- Developer: Digital Extremes
- Publisher: Digital Extremes
- Engine: Evolution
- Platform: Windows
- Release: December 2023 (Pre-alpha) TBA (Full release)
- Genres: Action role-playing, MMO
- Modes: Single-player, Multiplayer

= Soulframe =

Upcoming video game

Soulframe is an upcoming free-to-play action role-playing massive multiplayer online game developed and published by Digital Extremes. It is currently available to play on Microsoft Windows, though Digital Extremes intend to release it on both Xbox Series X/S and PlayStation 5 once it is out of alpha.

== Plot ==

Soulframe is set on Alca, a world that lives and breathes with the spirit of nature, and the ancient magicks of the Fey. Yet Alca is under violent occupation by the Ode, a technologically advanced colonising force from the distant cosmos. Their mercenaries, the Sinecure, have descended from their Skytowers to strip Alca of her flesh and remake the world in the corrupted vision of their home.

== Gameplay ==

Three player Envoys defend the isle of Midrath against a group of Sinecure.

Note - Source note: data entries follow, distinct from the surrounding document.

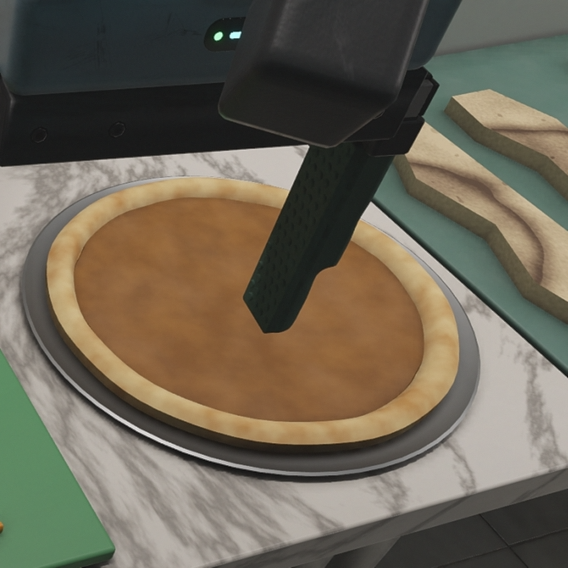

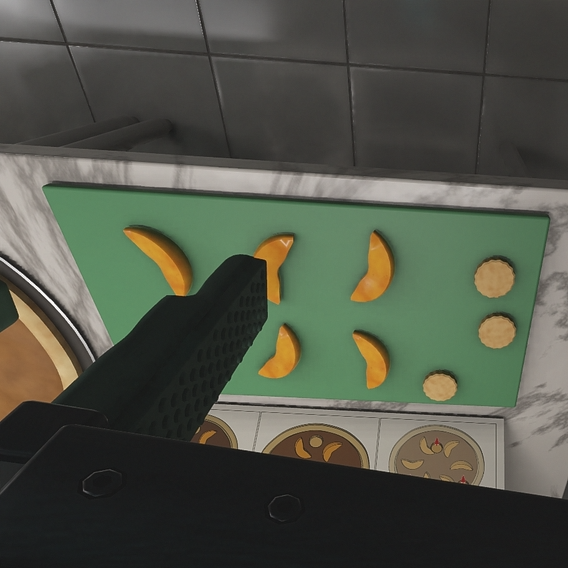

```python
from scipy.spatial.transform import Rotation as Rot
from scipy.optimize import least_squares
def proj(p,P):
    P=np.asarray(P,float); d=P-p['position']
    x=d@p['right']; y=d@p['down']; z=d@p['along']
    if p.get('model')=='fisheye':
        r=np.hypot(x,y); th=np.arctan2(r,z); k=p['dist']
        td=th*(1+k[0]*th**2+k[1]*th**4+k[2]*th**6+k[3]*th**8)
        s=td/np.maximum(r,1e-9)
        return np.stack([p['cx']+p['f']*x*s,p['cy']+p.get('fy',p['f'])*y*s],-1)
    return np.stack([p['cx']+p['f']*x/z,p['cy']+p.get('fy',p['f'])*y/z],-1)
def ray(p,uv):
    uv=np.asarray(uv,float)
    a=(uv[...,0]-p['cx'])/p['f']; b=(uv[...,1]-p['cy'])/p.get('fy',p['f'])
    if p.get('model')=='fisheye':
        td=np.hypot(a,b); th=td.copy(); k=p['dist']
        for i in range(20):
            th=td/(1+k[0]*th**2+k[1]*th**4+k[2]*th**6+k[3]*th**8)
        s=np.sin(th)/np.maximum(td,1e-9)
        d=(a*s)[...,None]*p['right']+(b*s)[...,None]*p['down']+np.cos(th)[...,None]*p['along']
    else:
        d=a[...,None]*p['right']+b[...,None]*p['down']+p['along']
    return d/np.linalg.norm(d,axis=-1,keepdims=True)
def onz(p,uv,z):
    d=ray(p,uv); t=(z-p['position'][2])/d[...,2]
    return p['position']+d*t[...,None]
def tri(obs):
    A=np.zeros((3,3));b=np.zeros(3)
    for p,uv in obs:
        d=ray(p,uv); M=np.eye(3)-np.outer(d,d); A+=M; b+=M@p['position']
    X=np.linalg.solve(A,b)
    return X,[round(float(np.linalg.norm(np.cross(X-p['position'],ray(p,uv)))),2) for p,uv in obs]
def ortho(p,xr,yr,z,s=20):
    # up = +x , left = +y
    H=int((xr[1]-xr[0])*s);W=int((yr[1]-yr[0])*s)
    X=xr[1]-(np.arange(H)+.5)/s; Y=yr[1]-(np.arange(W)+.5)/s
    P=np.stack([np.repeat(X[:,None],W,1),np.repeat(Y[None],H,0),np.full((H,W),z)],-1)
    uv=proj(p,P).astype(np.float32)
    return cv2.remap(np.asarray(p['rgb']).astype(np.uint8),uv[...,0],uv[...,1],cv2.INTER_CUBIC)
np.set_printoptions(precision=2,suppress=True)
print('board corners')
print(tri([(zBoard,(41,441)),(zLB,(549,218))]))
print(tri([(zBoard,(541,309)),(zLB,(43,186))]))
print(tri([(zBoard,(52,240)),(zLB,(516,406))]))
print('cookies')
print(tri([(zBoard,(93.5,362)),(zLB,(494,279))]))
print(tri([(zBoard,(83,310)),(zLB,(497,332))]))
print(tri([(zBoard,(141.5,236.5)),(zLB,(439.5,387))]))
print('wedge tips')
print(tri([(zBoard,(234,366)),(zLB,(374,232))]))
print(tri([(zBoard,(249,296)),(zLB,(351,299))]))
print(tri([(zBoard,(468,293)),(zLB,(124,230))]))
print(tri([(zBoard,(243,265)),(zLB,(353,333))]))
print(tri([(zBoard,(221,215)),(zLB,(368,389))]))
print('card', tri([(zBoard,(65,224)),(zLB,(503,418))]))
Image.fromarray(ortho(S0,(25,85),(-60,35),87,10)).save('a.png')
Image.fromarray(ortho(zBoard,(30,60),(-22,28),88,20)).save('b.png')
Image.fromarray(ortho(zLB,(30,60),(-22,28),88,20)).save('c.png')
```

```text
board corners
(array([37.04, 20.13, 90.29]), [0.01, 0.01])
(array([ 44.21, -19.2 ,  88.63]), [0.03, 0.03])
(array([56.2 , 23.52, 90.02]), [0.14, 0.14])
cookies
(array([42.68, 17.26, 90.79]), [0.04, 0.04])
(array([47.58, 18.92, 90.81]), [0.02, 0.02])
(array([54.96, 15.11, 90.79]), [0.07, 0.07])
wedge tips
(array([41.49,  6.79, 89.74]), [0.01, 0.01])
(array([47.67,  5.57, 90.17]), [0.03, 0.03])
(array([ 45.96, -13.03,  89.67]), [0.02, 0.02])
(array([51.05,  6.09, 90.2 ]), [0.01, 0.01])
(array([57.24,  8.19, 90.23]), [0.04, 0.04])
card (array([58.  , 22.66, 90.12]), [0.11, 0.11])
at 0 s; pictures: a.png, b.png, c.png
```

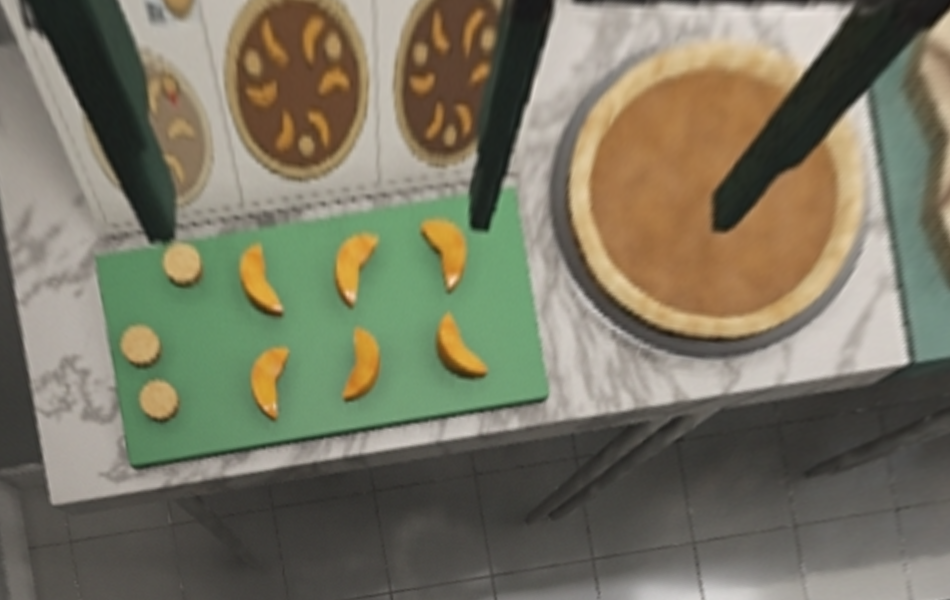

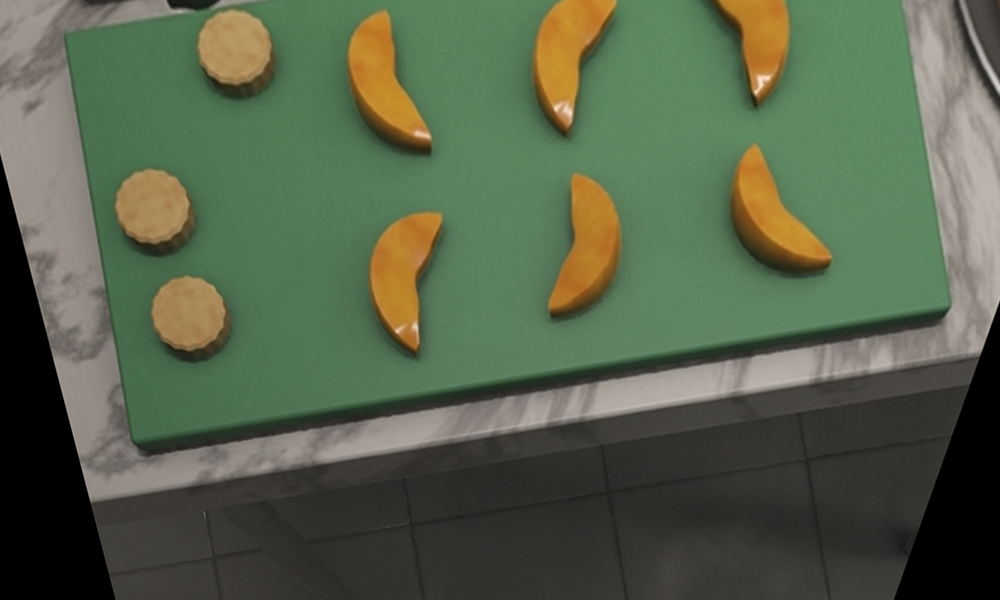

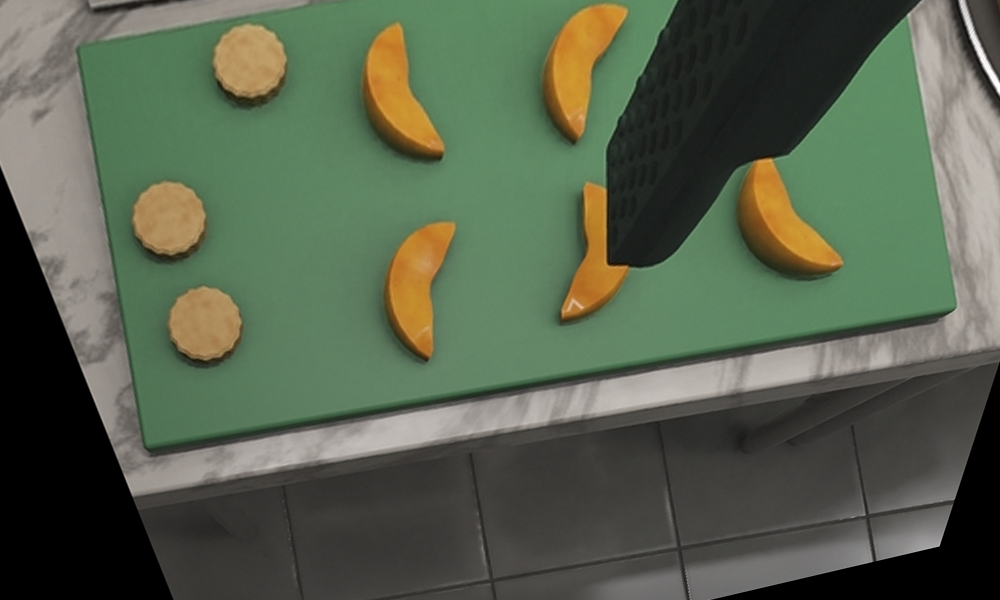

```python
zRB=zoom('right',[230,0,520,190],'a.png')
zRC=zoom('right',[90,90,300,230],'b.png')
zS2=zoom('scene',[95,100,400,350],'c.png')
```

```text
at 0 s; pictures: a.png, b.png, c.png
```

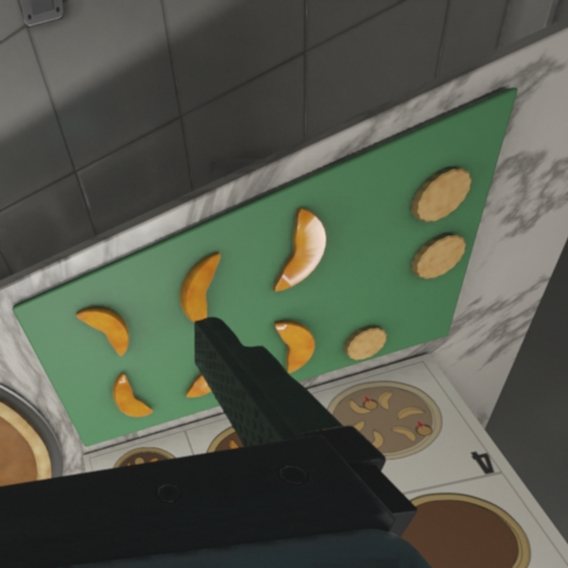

The player takes control of the Envoy - a warrior bearing a blue Pact Arm infused with magicks of the ancient Fey, dedicated to protecting Alca and her people from outside threat. As they explore the land of Midrath they must learn to slay powerful foes, and uncover both the secrets and treasures of this ravaged land.

== Status ==

Soulframe is playable via its pre-alpha version, titled Soulframe Preludes. It began as invite-only, but was twice opened to the public during TennoCon - Digital Extremes' annual fan convention - in July 2025 and 2026, granting permanent access to users who signed up by the end of that week.

Thereafter, access to Preludes has been granted regularly via both email (to 2,000 randomly selected invitees every Wednesday at 5PM CET) or Twitch Drops available via regular streams (with a guaranteed access code provided to every viewer).

Soulframes latest major update, Preludes 16: Of Hook & Hound, was released on 18th September, 2026. Its next major update, Preludes 17: Warsongs, is scheduled for late Autumn 2026.

Release timeline
| 2022 | Announcement |
| 2023 | Preludes Launch |
| 2024 | Preludes 1.1 |
Preludes 1.2
Preludes 1.3
Preludes 4
Preludes 5
Preludes 6
Preludes 7
| 2025 | Preludes 8 |
Preludes 9
Preludes 10
Preludes 11: The Waste Bear
Preludes 12: Founders
Thawtide
| 2026 | Preludes 13: A Triquetra of Virtues |
Preludes 14: The Duelo
Preludes 14.5: Ode'n Tempers
Preludes 15: Gods & Ghosts
Preludes 16: Of Hook & Hound
Preludes 17: Warsongs (late Autumn, Date TBA)
Steam Release (Date TBA)
| TBA | Xbox Series X/S and PlayStation 5 Launch |

== Development ==
Soulframe is developed by the Canadian studio Digital Extremes, best known for Warframe. It was publicly revealed via a cinematic trailer at TennoCon in July 2022. It then became playable in December 2023 with the release of its first Pre-alpha build.

On November 25, 2025, the Founders program was launched, allowing players to purchase bundles that provide access to Preludes, along with exclusive in-game items. The Founders program is expected to continue until later in 2026, and will also be available at the time of the game's release on consoles.